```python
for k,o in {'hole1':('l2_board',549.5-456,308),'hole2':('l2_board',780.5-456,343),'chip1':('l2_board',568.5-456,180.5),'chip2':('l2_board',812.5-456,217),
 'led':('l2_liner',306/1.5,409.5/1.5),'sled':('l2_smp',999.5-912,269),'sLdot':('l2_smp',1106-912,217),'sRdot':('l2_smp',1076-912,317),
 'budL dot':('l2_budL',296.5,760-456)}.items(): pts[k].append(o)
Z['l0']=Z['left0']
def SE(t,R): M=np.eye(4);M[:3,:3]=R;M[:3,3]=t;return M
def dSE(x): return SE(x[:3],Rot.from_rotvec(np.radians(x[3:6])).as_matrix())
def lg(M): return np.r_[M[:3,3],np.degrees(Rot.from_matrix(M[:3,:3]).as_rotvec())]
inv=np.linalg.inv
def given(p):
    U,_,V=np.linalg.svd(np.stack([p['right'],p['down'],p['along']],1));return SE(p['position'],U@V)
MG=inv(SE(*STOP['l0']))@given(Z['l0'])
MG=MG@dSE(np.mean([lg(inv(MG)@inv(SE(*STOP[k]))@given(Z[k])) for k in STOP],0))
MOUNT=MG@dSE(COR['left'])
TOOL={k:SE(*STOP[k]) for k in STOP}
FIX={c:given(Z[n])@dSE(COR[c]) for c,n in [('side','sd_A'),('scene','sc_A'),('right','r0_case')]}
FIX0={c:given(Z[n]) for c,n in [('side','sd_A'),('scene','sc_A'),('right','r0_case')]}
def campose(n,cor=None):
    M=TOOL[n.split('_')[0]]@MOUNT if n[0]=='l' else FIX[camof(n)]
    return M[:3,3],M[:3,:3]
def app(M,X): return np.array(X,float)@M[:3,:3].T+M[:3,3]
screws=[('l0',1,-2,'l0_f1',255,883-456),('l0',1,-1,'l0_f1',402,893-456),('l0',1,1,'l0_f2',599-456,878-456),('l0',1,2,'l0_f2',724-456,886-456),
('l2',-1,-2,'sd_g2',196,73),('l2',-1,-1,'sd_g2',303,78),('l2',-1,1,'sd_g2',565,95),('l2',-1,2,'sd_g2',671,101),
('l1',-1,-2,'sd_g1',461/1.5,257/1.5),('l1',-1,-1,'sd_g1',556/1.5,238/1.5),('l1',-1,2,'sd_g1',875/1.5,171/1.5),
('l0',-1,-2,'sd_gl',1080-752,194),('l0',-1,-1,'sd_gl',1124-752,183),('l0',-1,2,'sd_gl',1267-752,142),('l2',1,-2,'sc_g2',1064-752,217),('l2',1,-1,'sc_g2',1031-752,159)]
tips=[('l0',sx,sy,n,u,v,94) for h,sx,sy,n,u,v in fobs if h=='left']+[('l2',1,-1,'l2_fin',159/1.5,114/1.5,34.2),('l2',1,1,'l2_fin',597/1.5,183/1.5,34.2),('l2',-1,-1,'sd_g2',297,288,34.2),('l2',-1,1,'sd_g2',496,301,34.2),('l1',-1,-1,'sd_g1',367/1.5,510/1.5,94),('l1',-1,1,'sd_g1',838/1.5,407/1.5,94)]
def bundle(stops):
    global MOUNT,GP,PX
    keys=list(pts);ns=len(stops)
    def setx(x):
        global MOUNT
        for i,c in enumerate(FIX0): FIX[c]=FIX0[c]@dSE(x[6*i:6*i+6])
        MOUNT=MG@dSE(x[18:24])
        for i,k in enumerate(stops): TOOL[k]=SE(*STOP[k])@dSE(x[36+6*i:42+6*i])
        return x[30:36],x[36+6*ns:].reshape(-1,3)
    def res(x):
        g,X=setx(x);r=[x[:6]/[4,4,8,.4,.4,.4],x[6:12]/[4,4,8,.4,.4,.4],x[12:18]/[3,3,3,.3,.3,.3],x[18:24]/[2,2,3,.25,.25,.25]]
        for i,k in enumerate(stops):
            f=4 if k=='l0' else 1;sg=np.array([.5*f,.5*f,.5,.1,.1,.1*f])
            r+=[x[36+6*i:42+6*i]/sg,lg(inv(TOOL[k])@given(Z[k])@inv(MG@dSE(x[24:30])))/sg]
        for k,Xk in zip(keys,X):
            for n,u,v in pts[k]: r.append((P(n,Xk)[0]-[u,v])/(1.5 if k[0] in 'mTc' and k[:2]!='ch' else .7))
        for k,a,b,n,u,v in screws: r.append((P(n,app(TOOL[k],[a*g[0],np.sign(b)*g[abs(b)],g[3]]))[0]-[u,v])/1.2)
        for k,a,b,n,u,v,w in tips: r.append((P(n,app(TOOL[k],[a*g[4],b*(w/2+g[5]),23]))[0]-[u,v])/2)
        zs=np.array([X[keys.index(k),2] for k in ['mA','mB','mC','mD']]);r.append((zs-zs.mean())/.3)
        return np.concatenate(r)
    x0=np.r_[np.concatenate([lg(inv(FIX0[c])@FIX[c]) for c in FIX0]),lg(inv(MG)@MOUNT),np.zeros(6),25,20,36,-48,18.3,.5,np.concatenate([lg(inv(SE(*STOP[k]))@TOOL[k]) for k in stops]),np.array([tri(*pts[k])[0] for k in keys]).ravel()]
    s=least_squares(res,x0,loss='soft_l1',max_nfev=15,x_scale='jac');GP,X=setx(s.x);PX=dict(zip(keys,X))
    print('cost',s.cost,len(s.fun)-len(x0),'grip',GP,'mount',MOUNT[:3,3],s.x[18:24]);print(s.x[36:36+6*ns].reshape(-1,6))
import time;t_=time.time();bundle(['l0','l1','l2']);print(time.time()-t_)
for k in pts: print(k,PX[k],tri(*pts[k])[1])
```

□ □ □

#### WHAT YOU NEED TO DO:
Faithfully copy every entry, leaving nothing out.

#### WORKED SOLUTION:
```python
for k,o in {'hole1':('l2_board',549.5-456,308),'hole2':('l2_board',780.5-456,343),'chip1':('l2_board',568.5-456,180.5),'chip2':('l2_board',812.5-456,217),
 'led':('l2_liner',306/1.5,409.5/1.5),'sled':('l2_smp',999.5-912,269),'sLdot':('l2_smp',1106-912,217),'sRdot':('l2_smp',1076-912,317),
 'budL dot':('l2_budL',296.5,760-456)}.items(): pts[k].append(o)
Z['l0']=Z['left0']
def SE(t,R): M=np.eye(4);M[:3,:3]=R;M[:3,3]=t;return M
def dSE(x): return SE(x[:3],Rot.from_rotvec(np.radians(x[3:6])).as_matrix())
def lg(M): return np.r_[M[:3,3],np.degrees(Rot.from_matrix(M[:3,:3]).as_rotvec())]
inv=np.linalg.inv
def given(p):
    U,_,V=np.linalg.svd(np.stack([p['right'],p['down'],p['along']],1));return SE(p['position'],U@V)
MG=inv(SE(*STOP['l0']))@given(Z['l0'])
MG=MG@dSE(np.mean([lg(inv(MG)@inv(SE(*STOP[k]))@given(Z[k])) for k in STOP],0))
MOUNT=MG@dSE(COR['left'])
TOOL={k:SE(*STOP[k]) for k in STOP}
FIX={c:given(Z[n])@dSE(COR[c]) for c,n in [('side','sd_A'),('scene','sc_A'),('right','r0_case')]}
FIX0={c:given(Z[n]) for c,n in [('side','sd_A'),('scene','sc_A'),('right','r0_case')]}
def campose(n,cor=None):
    M=TOOL[n.split('_')[0]]@MOUNT if n[0]=='l' else FIX[camof(n)]
    return M[:3,3],M[:3,:3]
def app(M,X): return np.array(X,float)@M[:3,:3].T+M[:3,3]
screws=[('l0',1,-2,'l0_f1',255,883-456),('l0',1,-1,'l0_f1',402,893-456),('l0',1,1,'l0_f2',599-456,878-456),('l0',1,2,'l0_f2',724-456,886-456),
('l2',-1,-2,'sd_g2',196,73),('l2',-1,-1,'sd_g2',303,78),('l2',-1,1,'sd_g2',565,95),('l2',-1,2,'sd_g2',671,101),
('l1',-1,-2,'sd_g1',461/1.5,257/1.5),('l1',-1,-1,'sd_g1',556/1.5,238/1.5),('l1',-1,2,'sd_g1',875/1.5,171/1.5),
('l0',-1,-2,'sd_gl',1080-752,194),('l0',-1,-1,'sd_gl',1124-752,183),('l0',-1,2,'sd_gl',1267-752,142),('l2',1,-2,'sc_g2',1064-752,217),('l2',1,-1,'sc_g2',1031-752,159)]
tips=[('l0',sx,sy,n,u,v,94) for h,sx,sy,n,u,v in fobs if h=='left']+[('l2',1,-1,'l2_fin',159/1.5,114/1.5,34.2),('l2',1,1,'l2_fin',597/1.5,183/1.5,34.2),('l2',-1,-1,'sd_g2',297,288,34.2),('l2',-1,1,'sd_g2',496,301,34.2),('l1',-1,-1,'sd_g1',367/1.5,510/1.5,94),('l1',-1,1,'sd_g1',838/1.5,407/1.5,94)]
def bundle(stops):
    global MOUNT,GP,PX
    keys=list(pts);ns=len(stops)
    def setx(x):
        global MOUNT
        for i,c in enumerate(FIX0): FIX[c]=FIX0[c]@dSE(x[6*i:6*i+6])
        MOUNT=MG@dSE(x[18:24])
        for i,k in enumerate(stops): TOOL[k]=SE(*STOP[k])@dSE(x[36+6*i:42+6*i])
        return x[30:36],x[36+6*ns:].reshape(-1,3)
    def res(x):
        g,X=setx(x);r=[x[:6]/[4,4,8,.4,.4,.4],x[6:12]/[4,4,8,.4,.4,.4],x[12:18]/[3,3,3,.3,.3,.3],x[18:24]/[2,2,3,.25,.25,.25]]
        for i,k in enumerate(stops):
            f=4 if k=='l0' else 1;sg=np.array([.5*f,.5*f,.5,.1,.1,.1*f])
            r+=[x[36+6*i:42+6*i]/sg,lg(inv(TOOL[k])@given(Z[k])@inv(MG@dSE(x[24:30])))/sg]
        for k,Xk in zip(keys,X):
            for n,u,v in pts[k]: r.append((P(n,Xk)[0]-[u,v])/(1.5 if k[0] in 'mTc' and k[:2]!='ch' else .7))
        for k,a,b,n,u,v in screws: r.append((P(n,app(TOOL[k],[a*g[0],np.sign(b)*g[abs(b)],g[3]]))[0]-[u,v])/1.2)
        for k,a,b,n,u,v,w in tips: r.append((P(n,app(TOOL[k],[a*g[4],b*(w/2+g[5]),23]))[0]-[u,v])/2)
        zs=np.array([X[keys.index(k),2] for k in ['mA','mB','mC','mD']]);r.append((zs-zs.mean())/.3)
        return np.concatenate(r)
    x0=np.r_[np.concatenate([lg(inv(FIX0[c])@FIX[c]) for c in FIX0]),lg(inv(MG)@MOUNT),np.zeros(6),25,20,36,-48,18.3,.5,np.concatenate([lg(inv(SE(*STOP[k]))@TOOL[k]) for k in stops]),np.array([tri(*pts[k])[0] for k in keys]).ravel()]
    s=least_squares(res,x0,loss='soft_l1',max_nfev=15,x_scale='jac');GP,X=setx(s.x);PX=dict(zip(keys,X))
    print('cost',s.cost,len(s.fun)-len(x0),'grip',GP,'mount',MOUNT[:3,3],s.x[18:24]);print(s.x[36:36+6*ns].reshape(-1,6))
import time;t_=time.time();bundle(['l0','l1','l2']);print(time.time()-t_)
for k in pts: print(k,PX[k],tri(*pts[k])[1])
```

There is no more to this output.